Ülkemizin sosyo-kültürel, ekonomik ve siyasi yapısı dikkate alındığında bu sistemin zaaflarının daha fazla ön plana çıkacağını tahmin etmek zor değildir.

Mevcut seçim ve siyasi partiler sistemimizin bu zamana kadar ortaya çıkan aksaklıklarını ve genel kabul görmüş önerileri değerlendirmek amacıyla, partiler arasında özel bir komisyon oluşturularak konunun ele alınması daha gerçekçi ve akılcı bir yol olacaktır.

Türk siyasetinin, bu yasama döneminde Anayasa değişikliği sürecinde yaşanan uzlaşma örneğinde olduğu gibi, seçim ve siyasi partiler kanunlarında da benzer bir başarıyı ortaya koyması mümkündür.

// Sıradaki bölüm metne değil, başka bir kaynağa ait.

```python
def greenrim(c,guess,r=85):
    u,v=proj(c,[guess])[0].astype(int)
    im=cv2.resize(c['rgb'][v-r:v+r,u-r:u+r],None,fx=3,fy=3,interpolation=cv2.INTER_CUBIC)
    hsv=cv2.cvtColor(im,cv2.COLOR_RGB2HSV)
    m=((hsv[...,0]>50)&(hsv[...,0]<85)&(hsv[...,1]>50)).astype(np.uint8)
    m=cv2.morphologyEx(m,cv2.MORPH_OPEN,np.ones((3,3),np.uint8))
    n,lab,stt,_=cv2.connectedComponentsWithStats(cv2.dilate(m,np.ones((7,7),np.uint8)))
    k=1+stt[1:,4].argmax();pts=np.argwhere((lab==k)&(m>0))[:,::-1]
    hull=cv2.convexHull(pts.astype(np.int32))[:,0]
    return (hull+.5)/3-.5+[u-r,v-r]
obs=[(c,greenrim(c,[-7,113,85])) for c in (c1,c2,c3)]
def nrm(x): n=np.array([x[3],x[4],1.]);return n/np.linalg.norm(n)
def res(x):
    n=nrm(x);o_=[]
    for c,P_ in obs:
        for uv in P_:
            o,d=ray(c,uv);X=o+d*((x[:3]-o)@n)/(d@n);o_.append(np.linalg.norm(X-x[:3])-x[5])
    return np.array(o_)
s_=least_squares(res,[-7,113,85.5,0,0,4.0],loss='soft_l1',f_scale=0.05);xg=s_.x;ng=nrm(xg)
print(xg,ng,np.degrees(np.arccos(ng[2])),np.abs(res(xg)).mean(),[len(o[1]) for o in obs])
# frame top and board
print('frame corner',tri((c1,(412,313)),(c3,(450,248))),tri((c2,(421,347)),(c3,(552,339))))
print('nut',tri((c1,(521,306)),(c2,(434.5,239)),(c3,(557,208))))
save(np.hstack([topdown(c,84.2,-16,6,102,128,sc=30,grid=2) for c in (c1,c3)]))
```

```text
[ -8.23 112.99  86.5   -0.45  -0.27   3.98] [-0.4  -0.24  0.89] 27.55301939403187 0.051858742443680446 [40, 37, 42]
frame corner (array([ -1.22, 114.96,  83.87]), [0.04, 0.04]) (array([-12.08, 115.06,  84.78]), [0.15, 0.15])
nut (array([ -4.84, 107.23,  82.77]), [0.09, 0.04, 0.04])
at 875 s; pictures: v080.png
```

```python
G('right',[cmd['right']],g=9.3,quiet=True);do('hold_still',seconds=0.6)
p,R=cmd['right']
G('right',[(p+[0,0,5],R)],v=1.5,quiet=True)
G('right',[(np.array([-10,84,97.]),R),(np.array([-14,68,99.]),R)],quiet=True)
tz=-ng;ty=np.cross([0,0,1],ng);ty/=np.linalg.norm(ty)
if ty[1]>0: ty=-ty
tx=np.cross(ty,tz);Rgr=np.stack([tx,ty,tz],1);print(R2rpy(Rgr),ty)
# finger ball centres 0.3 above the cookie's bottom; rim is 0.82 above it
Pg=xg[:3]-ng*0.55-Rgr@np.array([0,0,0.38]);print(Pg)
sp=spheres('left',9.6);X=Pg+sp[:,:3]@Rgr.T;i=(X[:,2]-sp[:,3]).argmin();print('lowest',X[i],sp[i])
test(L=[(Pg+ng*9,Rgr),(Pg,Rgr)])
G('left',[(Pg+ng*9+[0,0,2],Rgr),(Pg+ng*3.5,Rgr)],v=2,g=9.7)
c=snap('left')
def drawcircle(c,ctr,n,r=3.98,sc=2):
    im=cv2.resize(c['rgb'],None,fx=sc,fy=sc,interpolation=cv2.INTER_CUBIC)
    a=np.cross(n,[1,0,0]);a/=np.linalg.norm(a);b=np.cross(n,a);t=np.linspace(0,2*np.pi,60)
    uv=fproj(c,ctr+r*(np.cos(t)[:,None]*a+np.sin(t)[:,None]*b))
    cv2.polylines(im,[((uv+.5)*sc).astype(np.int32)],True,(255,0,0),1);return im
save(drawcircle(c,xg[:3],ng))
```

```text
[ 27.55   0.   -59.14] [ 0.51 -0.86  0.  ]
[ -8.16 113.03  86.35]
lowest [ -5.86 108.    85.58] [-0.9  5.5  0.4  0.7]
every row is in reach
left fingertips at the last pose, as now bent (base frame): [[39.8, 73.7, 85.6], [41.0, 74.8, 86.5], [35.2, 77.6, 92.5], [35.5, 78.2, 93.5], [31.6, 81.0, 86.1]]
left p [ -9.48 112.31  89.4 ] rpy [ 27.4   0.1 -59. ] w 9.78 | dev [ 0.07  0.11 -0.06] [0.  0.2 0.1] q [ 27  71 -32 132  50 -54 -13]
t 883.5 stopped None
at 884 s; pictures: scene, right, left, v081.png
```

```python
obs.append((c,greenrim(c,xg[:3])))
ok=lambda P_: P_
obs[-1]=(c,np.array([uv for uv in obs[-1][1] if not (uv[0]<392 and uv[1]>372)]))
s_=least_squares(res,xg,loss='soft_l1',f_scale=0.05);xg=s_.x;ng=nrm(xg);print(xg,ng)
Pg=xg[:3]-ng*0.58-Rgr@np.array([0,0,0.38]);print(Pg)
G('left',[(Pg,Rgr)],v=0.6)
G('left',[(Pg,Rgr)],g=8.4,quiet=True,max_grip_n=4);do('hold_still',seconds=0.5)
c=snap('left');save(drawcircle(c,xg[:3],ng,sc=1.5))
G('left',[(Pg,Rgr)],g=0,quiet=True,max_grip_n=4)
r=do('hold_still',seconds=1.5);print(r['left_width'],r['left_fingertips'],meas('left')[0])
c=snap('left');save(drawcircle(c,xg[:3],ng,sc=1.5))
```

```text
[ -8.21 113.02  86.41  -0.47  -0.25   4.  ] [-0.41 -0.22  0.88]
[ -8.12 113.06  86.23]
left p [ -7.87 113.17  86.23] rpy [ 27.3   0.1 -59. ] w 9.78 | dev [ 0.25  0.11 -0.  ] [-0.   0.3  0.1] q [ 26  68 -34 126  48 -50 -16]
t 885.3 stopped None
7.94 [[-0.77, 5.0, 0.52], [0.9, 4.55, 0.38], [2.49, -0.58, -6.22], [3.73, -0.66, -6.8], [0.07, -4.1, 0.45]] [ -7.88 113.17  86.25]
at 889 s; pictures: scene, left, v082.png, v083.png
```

Ancak, unutulmamalı ki, Türk siyasetçisinin ve medyasının seçim sistemi değişikliğinden önce, görev ve sorumluluklarının idrakî içinde hareket etme yeteneğini geliştirmesi daha çok önem taşımaktadır.

Bu duygu ve düşüncelerle yüksek heyetinizi bir kez daha saygı ve sevgiyle selamlıyorum.